Курехин. Шкипер о Капитане - стр. 19
Эти выступления – с Бутманом, Пумпяном, Болучевским – носили по большей части характер спонтанной импровизации, которую тогда мы все так любили и исповедовали с религиозным пиететом. Тогда еще у всех нас, и в первую очередь у самого Курехина, сохранялись иллюзии относительно готовности и желания его партнеров отправиться вместе с ним на покорение вершин джазового авангарда. Сейчас, впрочем, совершенно очевидно, что делали они это исключительно в силу дружбы с Курехиным и неизбежного подпадания под обаяние и магнетизм его личности. Пумпян, будучи все-таки постарше Бутмана и имея к тому же более обширный опыт музыкального общения с Курехиным, как-то более или менее сам выстраивал свои партии. Бутманом же Сергей совершенно бесстыдно пользовался просто как ходячим инструментом. Игорь – человек музыкально, безусловно, одаренный. Даже к тому времени – во вполне еще «младенческом» восемнадцатилетнем возрасте – он обладал весьма внушительной техникой владения инструментом и приличным набором джазовых фраз. Курехин разжевывал ему досконально, до звука, до полузвука, до оттенка и интонации, его партии и нередко, в особенности на записях, им просто дирижировал. Так, по курехинским рассказам (которые безо всякого смущения совсем недавно подтвердил теперь ставший уже мэтром Бутман), было еще даже и спустя несколько лет на записи альбомов «Insect Culture» и «Subway Culture», так же было и когда Сергей привлекал Бутмана на записи «Аквариума» и «Кино».

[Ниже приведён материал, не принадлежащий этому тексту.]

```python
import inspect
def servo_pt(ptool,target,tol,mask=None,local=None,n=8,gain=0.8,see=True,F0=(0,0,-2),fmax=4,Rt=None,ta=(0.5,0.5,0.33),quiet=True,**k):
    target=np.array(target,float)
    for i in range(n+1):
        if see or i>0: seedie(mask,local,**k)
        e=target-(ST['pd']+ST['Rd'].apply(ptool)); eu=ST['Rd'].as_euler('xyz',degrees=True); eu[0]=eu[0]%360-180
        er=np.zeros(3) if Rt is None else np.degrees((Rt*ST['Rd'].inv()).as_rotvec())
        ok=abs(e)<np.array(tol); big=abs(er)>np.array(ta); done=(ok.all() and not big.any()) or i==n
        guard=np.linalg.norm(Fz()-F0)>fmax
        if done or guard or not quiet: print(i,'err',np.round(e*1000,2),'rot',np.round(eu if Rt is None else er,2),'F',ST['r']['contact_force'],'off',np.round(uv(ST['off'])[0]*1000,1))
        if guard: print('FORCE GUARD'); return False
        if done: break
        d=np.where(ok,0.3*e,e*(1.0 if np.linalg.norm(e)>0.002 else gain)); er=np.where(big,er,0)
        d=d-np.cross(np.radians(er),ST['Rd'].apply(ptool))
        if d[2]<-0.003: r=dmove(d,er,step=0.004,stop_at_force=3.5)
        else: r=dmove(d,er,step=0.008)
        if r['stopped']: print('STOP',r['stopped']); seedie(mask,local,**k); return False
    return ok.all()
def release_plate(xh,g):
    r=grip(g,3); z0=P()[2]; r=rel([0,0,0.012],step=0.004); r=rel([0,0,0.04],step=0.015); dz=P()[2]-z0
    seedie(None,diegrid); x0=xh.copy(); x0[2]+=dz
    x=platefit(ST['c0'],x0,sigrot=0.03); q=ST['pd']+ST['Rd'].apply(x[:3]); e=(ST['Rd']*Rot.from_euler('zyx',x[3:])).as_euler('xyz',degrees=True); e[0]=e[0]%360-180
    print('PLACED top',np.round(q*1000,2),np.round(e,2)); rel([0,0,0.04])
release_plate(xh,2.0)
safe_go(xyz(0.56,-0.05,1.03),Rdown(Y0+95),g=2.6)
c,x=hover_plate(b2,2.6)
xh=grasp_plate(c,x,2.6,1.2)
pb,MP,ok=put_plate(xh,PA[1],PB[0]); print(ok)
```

Сделанная в студии училища им. Мусоргского в марте 1980 года, во времена активности трио Курехин – Бутман – Пумпян на сцене Клуба современной музыки, запись и стала первым опытом документирования музыки Сергея Курехина. Пятнадцатиминутный фрагмент этой пленки под названием «Long Awaited Letter» («Долгожданное письмо») открыл четверной альбом «Divine Madness», изданный «Leo Records» в 1997 году – через год после смерти Курехина. А трио Курехин – Бутман – Пумпян на пластинке названо «Sergey Kuryokhin Creative Ensemble».
Эмансипация сайдмена
Сотрудничество с Вапировым, тем не менее, не прекращалось. Квартет, который я впервые увидел на сцене ДК им. Горького в октябре 1978 года, был распущен. На смену плотной, упругой, энергичной фри-джазовой фактуре (с изрядной примесью рок-энергетики) пришло камерное, нарочито лишенное и баса и барабанов трио с тем же Курехиным и молодым музыкантом, которого все называли Фагот. Была или не была в этом прозвище полускрытая отсылка к инфернальному персонажу знаменитого и тогда еще модного булгаковского романа, я, честно говоря, не знаю, но происхождение прозвища было более чем очевидно – играл Саша Александров именно на фаготе. Фагот – зверь экзотический даже в своей родной семье классических инструментов, а уж в джазово-роковой среде птица и вовсе до тех пор невиданная не только на отечественной, но и на куда более развитой западной сцене. Да и сейчас, спустя три десятилетия интенсивной инструментальной эмансипации, число фаготистов даже в самых экспериментальных джазовых и роковых проектах можно перечесть по пальцам одной руки. Саша Фагот, тем не менее, до появления в трио Вапирова умудрился поиграть в «Аквариуме», где, судя по всему, и получил свое прозвище и откуда его выудил и привел к Вапирову Курехин. А в «Аквариум» студент консерватории в круглых ленноновских очечках попал и вовсе из блюз-роковой команды «Ну, погоди!» во главе с будущим тоже «аквариумистом», Сашей Ляпиным.